NASA Administrator Bill Nelson fielded questions from House Appropriations committee members today about why the FY2025 budget request includes cuts to programs in some of their districts. The answer was that budget caps imposed by last year’s Fiscal Responsibility Act forced NASA to make tough choices. While he understands why Congress had to agree to those caps in order to avoid defaulting on the national debt, the end result is that NASA simply cannot afford everything on its plate.

The hearing before the House Appropriations Commerce-Justice-Science subcommittee was generally friendly, but members representing areas hit by the proposed funding reductions defended their interests.

Rep. David Trone (D-MD) at House Appropriations Commerce-Justice-Science subcommittee hearing April 17, 2024. Screengrab.

The testiest exchange was with Rep. David Trone (D-MD) whose district is near NASA’s Goddard Space Flight Center in Greenbelt, MD. Trone is in a tight race for the Senate seat being vacated by Sen. Ben Cardin. NASA announced on March 1 that it will “discontinue” Goddard’s On-Orbit Servicing, Assembly, and Manufacturing (OSAM-1) project designed to demonstrate refueling a spacecraft — Landsat 7 — in low Earth orbit.

Trone said cancelling OSAM would be “catastrophic for science innovation” in Maryland and result in the loss of 1,200 jobs, 600 civil servants and 600 contractors.

The final FY2024 CJS appropriations bill directs NASA to spend $227 million on OSAM and “adjust the mission to assure a 2026 launch date within the cost profile assumed” in the FY2024 request.

Excerpt from report language in the final FY2024 CJS appropriations bill.
NASA Administrator Bill Nelson testifies to the House Appropriations Commerce-Justice-Science subcommittee April 17, 2024. Screengrab.

Nelson replied that NASA will comply with the requirement to spend $227 million in FY2024, but the mission will end thereafter.

NASA’s FY2024 budget was cut by about $2.5 billion compared to the President’s request and is two percent less than what it had in FY2023. The FY2025 request would merely bring it back up to its FY2023 level.

“With less money, we have to make some very tough choices,” Nelson told Trone, and “your program is one of them.” As he said several times, Nelson stressed he understands why Congress agreed to the Fiscal Responsibility Act that required deep cuts to non-defense discretionary spending like NASA in return for suspending the debt limit. He said he would have voted for it himself if he was still in the Senate. (Nelson was a member of the House from 1979-1991 and the Senate from 2001-2019.) But resulting budget caps in FY2024 and FY2025 mean NASA will have to tighten its belt.

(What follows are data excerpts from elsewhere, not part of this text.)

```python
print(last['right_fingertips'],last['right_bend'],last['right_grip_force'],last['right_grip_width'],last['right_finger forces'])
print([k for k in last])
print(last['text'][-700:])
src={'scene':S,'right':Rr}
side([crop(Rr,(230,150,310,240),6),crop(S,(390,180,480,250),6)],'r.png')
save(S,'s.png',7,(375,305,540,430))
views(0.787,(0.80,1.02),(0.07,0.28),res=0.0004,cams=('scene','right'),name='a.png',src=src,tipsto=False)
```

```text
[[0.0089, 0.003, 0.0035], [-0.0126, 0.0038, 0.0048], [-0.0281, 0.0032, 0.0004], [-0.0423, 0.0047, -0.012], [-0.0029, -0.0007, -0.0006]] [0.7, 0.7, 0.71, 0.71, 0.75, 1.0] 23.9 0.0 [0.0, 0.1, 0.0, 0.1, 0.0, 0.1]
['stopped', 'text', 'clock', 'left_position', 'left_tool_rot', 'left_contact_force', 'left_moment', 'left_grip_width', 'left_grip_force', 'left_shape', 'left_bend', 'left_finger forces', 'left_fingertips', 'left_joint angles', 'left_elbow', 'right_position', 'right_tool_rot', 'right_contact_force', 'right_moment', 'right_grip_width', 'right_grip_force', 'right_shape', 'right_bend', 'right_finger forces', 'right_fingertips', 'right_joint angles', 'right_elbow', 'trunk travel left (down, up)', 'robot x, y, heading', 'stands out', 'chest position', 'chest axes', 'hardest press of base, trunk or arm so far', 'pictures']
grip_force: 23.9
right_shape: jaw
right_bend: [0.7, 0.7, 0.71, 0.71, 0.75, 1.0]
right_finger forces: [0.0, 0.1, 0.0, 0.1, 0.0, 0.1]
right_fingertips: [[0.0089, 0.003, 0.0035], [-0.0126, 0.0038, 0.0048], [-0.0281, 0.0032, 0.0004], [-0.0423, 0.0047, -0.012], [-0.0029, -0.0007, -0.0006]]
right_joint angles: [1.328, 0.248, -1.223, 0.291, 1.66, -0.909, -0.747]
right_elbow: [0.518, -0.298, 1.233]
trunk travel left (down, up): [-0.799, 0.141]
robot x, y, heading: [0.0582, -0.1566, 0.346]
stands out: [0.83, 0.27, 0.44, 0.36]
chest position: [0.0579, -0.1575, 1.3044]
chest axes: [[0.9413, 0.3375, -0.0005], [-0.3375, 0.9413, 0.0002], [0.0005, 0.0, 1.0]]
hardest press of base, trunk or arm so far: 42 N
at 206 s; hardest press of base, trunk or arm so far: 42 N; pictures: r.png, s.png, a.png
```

On top of that, Nelson continued, an independent review of OSAM concluded the project is 7-8 years behind schedule and the cost has more than doubled from $750 million to $1.6 billion. In the meantime, technology has changed and so has the market.  “In the parlance of the South, this dog doesn’t hunt.”

Trone did not seem mollified.

Rep. Mike Garcia (R-CA) at House Appropriations Commerce-Justice-Science subcommittee hearing April 17, 2024. Screengrab.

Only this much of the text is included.